Jie Tang, South China University of Technology
Dr. Jie Tang is currently an associate professor in the School of Computer Science and Engineering of South China University of Technology, Guangzhou, China. Before joining SCUT, Dr. Tang was a post-doctoral researcher at the University of California, Riverside and Clarkson University from December 2013 to August 2015. She received the B.E. from the University of Defense Technology in 2006, and the Ph.D. degree from the Beijing Institute of Technology in 2012, both in Computer Science. From 2009-2011, she was a visiting researcher at the PArallel Systems and Computer Architecture Lab at the University of California, Irvine, USA.
Shuang Wu, YiTu
Dr. Shuang Wu is currently a scientist at Yitu Inc. Previously senior research scientist at Baidu’s AI lab in Sunnyvale, CA, senior architect at Baidu USDC. He earned his Ph.D. in Physics from University of Southern California, and was a postdoctoral researcher at UCLA. He has conducted research in computer and biological vision, applied machine learning in industry for computational advertisement, and speech recognition. He has published in conferences such as NIPS, ICML etc.
Jean-Luc Gaudiot, University of California Irvine
Dr. Jean-Luc Gaudiot received the Diplome d’Ingenieur from ESIEE, Paris, France in 1976 and M.S. and Ph.D. degrees in Computer Science from UCLA in 1977 and 1982, respectively. He is currently a professor in the Electrical Engineering and Computer Science Department at UC, Irvine.
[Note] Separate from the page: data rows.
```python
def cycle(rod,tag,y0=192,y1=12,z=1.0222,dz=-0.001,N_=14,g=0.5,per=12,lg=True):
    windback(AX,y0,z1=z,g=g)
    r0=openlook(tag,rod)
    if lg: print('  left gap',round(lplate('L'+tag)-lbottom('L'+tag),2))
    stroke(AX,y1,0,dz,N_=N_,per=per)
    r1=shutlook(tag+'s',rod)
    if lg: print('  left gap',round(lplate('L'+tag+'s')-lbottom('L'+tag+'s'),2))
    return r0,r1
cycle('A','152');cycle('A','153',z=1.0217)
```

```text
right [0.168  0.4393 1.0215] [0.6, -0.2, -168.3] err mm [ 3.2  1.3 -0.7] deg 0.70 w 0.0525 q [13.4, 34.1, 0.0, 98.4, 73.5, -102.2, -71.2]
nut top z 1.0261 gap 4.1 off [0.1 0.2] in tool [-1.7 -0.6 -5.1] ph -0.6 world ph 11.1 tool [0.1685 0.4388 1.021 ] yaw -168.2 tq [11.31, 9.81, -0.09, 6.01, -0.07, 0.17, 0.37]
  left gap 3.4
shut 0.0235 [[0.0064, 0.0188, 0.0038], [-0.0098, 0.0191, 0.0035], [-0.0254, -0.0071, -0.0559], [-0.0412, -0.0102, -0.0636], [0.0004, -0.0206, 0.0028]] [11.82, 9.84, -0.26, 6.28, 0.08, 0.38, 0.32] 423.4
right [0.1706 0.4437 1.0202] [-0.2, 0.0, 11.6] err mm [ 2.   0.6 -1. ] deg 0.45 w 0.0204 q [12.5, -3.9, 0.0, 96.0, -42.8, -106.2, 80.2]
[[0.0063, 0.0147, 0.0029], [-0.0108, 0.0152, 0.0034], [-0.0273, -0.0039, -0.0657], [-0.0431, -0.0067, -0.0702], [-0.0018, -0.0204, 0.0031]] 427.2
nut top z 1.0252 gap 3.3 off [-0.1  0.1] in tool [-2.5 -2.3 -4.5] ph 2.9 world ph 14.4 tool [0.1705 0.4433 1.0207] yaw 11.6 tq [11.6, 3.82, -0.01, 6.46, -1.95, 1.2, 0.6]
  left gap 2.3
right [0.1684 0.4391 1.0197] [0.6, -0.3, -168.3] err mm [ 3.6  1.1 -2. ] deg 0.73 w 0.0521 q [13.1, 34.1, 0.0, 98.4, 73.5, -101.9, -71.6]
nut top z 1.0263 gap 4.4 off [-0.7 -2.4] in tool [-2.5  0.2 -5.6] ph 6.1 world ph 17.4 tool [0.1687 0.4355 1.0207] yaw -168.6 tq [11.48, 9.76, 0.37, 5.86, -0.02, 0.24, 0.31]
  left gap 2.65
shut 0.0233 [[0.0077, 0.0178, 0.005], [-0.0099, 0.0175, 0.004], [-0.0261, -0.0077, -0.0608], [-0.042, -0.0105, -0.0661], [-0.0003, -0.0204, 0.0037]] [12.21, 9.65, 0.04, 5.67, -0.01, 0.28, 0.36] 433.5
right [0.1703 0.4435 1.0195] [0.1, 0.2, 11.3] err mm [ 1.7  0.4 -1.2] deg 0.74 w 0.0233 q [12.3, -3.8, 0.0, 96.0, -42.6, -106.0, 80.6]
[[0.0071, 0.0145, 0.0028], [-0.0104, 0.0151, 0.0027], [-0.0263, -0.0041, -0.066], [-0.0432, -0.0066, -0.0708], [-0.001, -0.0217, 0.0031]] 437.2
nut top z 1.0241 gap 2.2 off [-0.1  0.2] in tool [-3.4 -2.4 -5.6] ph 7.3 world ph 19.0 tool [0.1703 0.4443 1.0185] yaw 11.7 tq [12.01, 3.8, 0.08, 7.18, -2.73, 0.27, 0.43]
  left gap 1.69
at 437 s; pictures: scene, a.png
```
Prior to joining UCI in 2002, he was Professor of Electrical Engineering at the University of Southern California since 1982. His research interests include multithreaded architectures, fault-tolerant multiprocessors, and implementation of reconfigurable architectures. He has published over 250 journal and conference papers. His research has been sponsored by NSF, DoE, and DARPA, as well as a number of industrial companies. He has served the community in various positions and was just elected to the presidency of the IEEE Computer Society for 2017.